O roteiro da história recente do Brasil parece filme dos Trapalhões com pitadas de terror B. O elenco tem até agora:

Um publicitário, chefe da Secretaria de Comunicação do governo, que negociou a compra da vacina americana e deixou o posto chamando de incompetentes os colegas que levaram meses para responder à proposta;

Um marqueteiro responsável por mudar o mindset do Ministério da Saúde que acusa o ex-chefe da Secom de proibir o ministro de dar entrevista para a TV inimiga do presidente;

Um general que assumiu a bomba da Saúde porque o chefe discordava das orientações médicas dos antecessores médicos;

O fundador de uma escola de inglês de poucas palavras que dizia, numa espécie de aconselhamento paralelo, como o governo deveria agir na maior crise sanitária de sua história;

Um vereador do Rio suspeito de participar das reuniões do conselho paralelo. Em Brasília;

Um youtuber dublê de empresário eleito deputado deputado fazendo campanha em Miami e processado por inúmeros ex-sócios e investigado por supostos golpes em ofertas de cursos online que acusa o presidente de acobertar um esquema de corrupção na Saúde;

Um cabo da PM em Alfenas que se apresentava como vendedor e representante da empresa responsável por oferecer 400 milhões de doses de vacina ao governo suspeito de cobrar US$ 1 de propina por cada dose vendida.
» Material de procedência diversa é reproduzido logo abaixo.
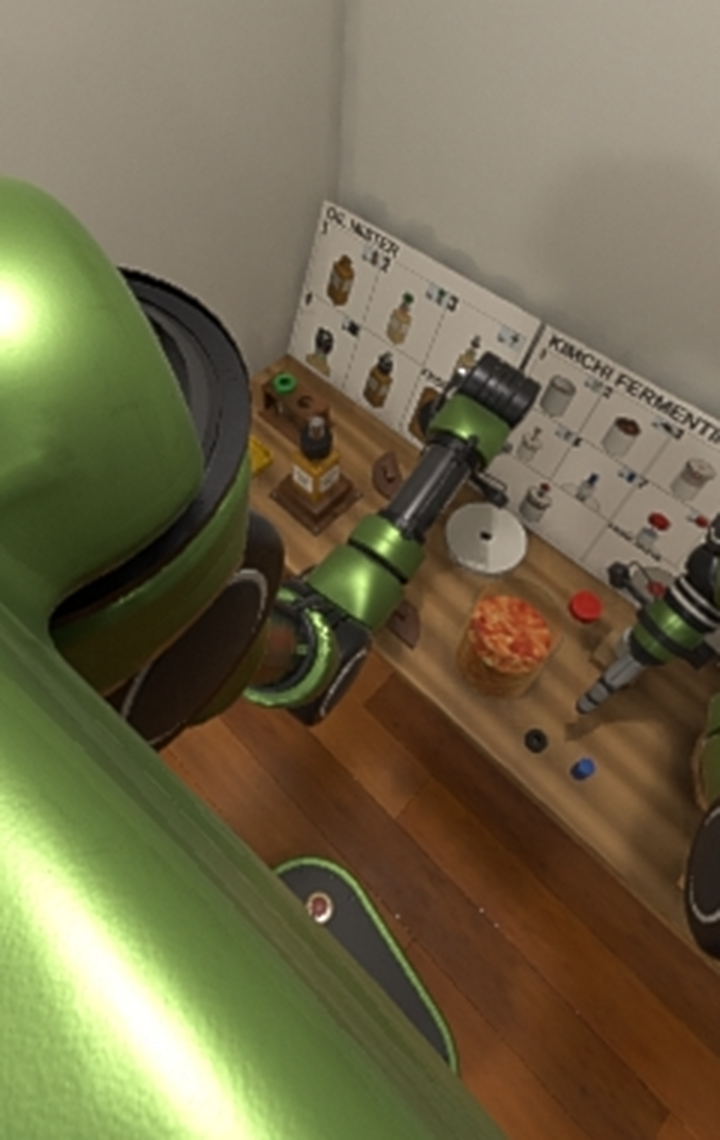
Último personagem a integrar o grande elenco desse tragédia anunciada, o cabo Dominguetti Pereira, em seu depoimento à CPI da Pandemia, reafirmou que recebeu pedido de propina do ex-diretor de logística do Ministério da Saúde e tentou complicar a vida do deputado Luis Miranda (DEM-DF), o ex-empresário youtuber que agora acusa o presidente de acobertar um suposto esquema de corrupção.
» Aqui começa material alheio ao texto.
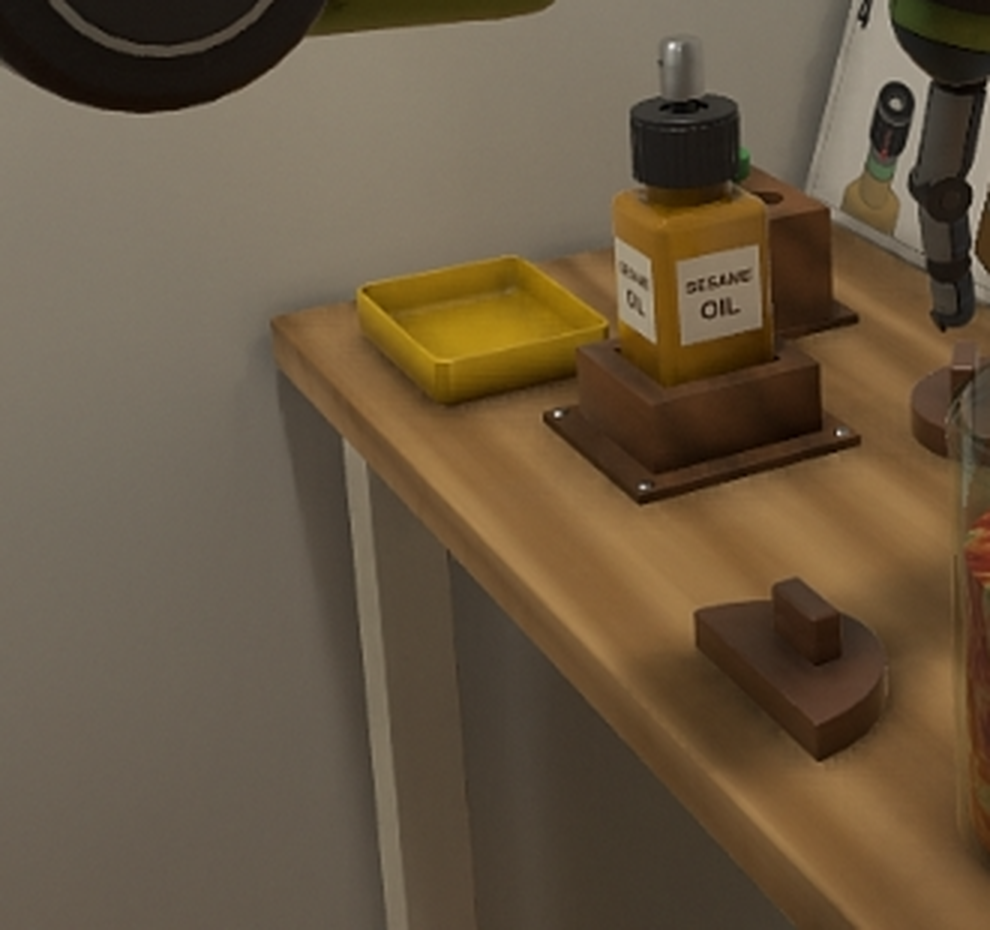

Ele mostrou aos senadores, entre eles dois ex-delegados da Polícia Civil, um áudio do parlamentar explicando como funcionariam os atalhos e luvas para a venda ao cliente, embora não esteja claro, na mensagem, o que quem era o cliente e o que ele estava oferecendo. O PM teve o celular apreendido e levado para perícia pela Polícia do Senado.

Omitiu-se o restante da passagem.